Coming months could see a moderation in activity, however, at least in resales. October pending home sales decreased by 1.1 percent, the second decrease in as many months. Most analysts attribute the pullback to rising prices from scarce inventory and low interest rates, combined with tightening credit standards.

That combination has resulted in homebuyers being required to make the biggest down payments in at least two decades. The median down payment for single-family homes and condos was $20,775 in 3Q, up 69 percent from $12,325 a year earlier. Borrowers paid 6.6 percent of the median sale price of homes financed in the quarter, up from 4.7 percent a year earlier and the highest level since 2018. The median 3Q loan amount of $275,500 was the highest since 2000, up 24 percent YoY. “Down payments are rising at a time when lenders are tightening their guidelines,” said ATTOM Data Solutions’ Todd Teta. “Lenders have grown more cautious in order to protect themselves from more delinquencies.”

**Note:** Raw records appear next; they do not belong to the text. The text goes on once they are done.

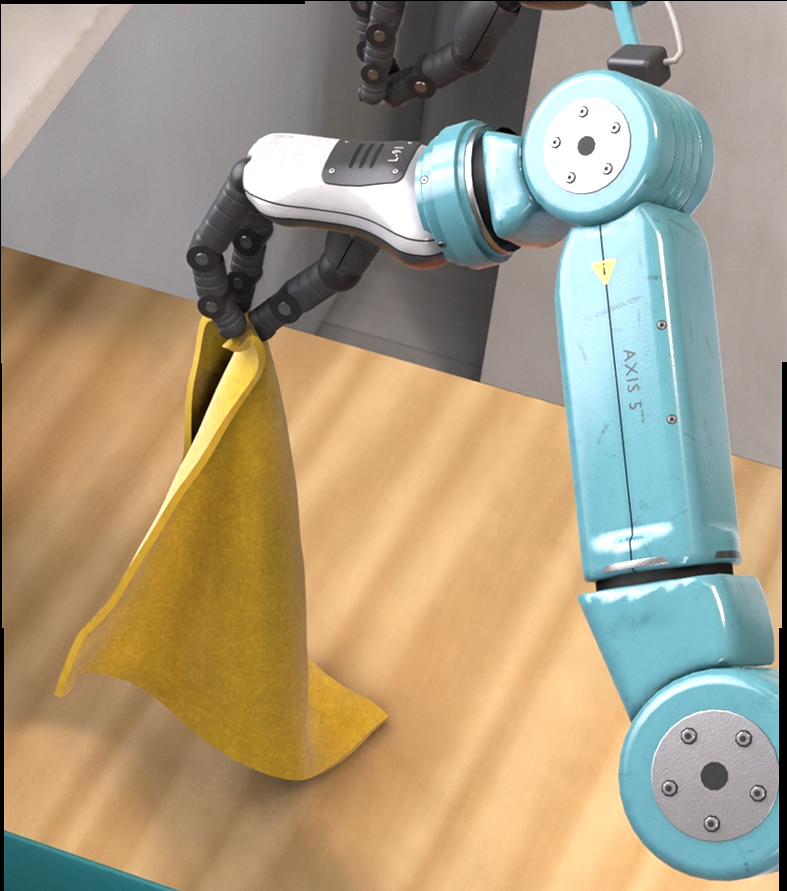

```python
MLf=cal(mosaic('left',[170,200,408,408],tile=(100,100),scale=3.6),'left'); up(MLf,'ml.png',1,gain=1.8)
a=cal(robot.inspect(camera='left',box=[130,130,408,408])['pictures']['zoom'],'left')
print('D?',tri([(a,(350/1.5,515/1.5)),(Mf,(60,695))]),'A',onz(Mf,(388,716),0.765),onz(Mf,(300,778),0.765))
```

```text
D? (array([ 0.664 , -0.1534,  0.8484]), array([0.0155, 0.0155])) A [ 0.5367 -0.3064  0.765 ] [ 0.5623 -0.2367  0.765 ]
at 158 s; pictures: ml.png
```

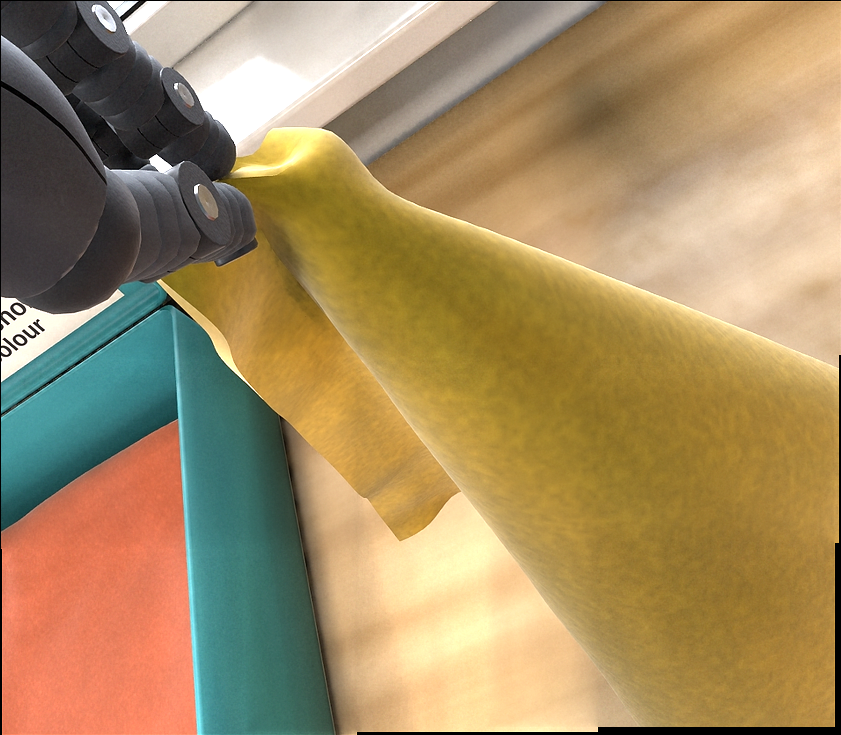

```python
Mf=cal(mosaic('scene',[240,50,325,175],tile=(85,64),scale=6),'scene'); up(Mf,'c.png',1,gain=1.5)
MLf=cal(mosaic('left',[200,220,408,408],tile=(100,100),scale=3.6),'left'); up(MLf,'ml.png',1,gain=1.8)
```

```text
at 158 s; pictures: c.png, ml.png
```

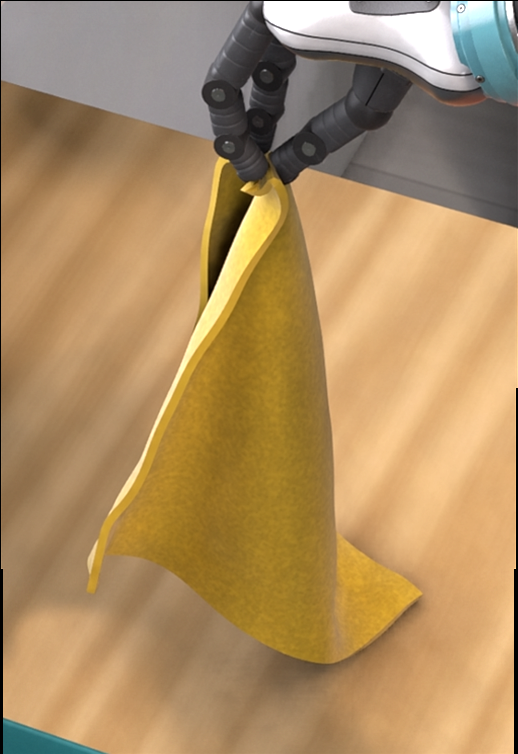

“While low rates and favorable demographic tailwinds should keep buyer demand elevated going forward, steadily rising home prices may constrain some buying activity in the months to come,” Zillow’s Matthew Speakman concluded.”

Doug Duncan, chief economist at Fannie Mae echoed a similar sentiment: “While housing construction has helped drive the economic recovery to date, we believe the rapid rebound phase has likely passed. November’s single-family starts pace was a little stronger than we had expected, but the comparatively modest increase of only 0.4% over the month (compared with over 7% the prior two months) is consistent with our view that the starts pace will soon level off and even pull back somewhat.”